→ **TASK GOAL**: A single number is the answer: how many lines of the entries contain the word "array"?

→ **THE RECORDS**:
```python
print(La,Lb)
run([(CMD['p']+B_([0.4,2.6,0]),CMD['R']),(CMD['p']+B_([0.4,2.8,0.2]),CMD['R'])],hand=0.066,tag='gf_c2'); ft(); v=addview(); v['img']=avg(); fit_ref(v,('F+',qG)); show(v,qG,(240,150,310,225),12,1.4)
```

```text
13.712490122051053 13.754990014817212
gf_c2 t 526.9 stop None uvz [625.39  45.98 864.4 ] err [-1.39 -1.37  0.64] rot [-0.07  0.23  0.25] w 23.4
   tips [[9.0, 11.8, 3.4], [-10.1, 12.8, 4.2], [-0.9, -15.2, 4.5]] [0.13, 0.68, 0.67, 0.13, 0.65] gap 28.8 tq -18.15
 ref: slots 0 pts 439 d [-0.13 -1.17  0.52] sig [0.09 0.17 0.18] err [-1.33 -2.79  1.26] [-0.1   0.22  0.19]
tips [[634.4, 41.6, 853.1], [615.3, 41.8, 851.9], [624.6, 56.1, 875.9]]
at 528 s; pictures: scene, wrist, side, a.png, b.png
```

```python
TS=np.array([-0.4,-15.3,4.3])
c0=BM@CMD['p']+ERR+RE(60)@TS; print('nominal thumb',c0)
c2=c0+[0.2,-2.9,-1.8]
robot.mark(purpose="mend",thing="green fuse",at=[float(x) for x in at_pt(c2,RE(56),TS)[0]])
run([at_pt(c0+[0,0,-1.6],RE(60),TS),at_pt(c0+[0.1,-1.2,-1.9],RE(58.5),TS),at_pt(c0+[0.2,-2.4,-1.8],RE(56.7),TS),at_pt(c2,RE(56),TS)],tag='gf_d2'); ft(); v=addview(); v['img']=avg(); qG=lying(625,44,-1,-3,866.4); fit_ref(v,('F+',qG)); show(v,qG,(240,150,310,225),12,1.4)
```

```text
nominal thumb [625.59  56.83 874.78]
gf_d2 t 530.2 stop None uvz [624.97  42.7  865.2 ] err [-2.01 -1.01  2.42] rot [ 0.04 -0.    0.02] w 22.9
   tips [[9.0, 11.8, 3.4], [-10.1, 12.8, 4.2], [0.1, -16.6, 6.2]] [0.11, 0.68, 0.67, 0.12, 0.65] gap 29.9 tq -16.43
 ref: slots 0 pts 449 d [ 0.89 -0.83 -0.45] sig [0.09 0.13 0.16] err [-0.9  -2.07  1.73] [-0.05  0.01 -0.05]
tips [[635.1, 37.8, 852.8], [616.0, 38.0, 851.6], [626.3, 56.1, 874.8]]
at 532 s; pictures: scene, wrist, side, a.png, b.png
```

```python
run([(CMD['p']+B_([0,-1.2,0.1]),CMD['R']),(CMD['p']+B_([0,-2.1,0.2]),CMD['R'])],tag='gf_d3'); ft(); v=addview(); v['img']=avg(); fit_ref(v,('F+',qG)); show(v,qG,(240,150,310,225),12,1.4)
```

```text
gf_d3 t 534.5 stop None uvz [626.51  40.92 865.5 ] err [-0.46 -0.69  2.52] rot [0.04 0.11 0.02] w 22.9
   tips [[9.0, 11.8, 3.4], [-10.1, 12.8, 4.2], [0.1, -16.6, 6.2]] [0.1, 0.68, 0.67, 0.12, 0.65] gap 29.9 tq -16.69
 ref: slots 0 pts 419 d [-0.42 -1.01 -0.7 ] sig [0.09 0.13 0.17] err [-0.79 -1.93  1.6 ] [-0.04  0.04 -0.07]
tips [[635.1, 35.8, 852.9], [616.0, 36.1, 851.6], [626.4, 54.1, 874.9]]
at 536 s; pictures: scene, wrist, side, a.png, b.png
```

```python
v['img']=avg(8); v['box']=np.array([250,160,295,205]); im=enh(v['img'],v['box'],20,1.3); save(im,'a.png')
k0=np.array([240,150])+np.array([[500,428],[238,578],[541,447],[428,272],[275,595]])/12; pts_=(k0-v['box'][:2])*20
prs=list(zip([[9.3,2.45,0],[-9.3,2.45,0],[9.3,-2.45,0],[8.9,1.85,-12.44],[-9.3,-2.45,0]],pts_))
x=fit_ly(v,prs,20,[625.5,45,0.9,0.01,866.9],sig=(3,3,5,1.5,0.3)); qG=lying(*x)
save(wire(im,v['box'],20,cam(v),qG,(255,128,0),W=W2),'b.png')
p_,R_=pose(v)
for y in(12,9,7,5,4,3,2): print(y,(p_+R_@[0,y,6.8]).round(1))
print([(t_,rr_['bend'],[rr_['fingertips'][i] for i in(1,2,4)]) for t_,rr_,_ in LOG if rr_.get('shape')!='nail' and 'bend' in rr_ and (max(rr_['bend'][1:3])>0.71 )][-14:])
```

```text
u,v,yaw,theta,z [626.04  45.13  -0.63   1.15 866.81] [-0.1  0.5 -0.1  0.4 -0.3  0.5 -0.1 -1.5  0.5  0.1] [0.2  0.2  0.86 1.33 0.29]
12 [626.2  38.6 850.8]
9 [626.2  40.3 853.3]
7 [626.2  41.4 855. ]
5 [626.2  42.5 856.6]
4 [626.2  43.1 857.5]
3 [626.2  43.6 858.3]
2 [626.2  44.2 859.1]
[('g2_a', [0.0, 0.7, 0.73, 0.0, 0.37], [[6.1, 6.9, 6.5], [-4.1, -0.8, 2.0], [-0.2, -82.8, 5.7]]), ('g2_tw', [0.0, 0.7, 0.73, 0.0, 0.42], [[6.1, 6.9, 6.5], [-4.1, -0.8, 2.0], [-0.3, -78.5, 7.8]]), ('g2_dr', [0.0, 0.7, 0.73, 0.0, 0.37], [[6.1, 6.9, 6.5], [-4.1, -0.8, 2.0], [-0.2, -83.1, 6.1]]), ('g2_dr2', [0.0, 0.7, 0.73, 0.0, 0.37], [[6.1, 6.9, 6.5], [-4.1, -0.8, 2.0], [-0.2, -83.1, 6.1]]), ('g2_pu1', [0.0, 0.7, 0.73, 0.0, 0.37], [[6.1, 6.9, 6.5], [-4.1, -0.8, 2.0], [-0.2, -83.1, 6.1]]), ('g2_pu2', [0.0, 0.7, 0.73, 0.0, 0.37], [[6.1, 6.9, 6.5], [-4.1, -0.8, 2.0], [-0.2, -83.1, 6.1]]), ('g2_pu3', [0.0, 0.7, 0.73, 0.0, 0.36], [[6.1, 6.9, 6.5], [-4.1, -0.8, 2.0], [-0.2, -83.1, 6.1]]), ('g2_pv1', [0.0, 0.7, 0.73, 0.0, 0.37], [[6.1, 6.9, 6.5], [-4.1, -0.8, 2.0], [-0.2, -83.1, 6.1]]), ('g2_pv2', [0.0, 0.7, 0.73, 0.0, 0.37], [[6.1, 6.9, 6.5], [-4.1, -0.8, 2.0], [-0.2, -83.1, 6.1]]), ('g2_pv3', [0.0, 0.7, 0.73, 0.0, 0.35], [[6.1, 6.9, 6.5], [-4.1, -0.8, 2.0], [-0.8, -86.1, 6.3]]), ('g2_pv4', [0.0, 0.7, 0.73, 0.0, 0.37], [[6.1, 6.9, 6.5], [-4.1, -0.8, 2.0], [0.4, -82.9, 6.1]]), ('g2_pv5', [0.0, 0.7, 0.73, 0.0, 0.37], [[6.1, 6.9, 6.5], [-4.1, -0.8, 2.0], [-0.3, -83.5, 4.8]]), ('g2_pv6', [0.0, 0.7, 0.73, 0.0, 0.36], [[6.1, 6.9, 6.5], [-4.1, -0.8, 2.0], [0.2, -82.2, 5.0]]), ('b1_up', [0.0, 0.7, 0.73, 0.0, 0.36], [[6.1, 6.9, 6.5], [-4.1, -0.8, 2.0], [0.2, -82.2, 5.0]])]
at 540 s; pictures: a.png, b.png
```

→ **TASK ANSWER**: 3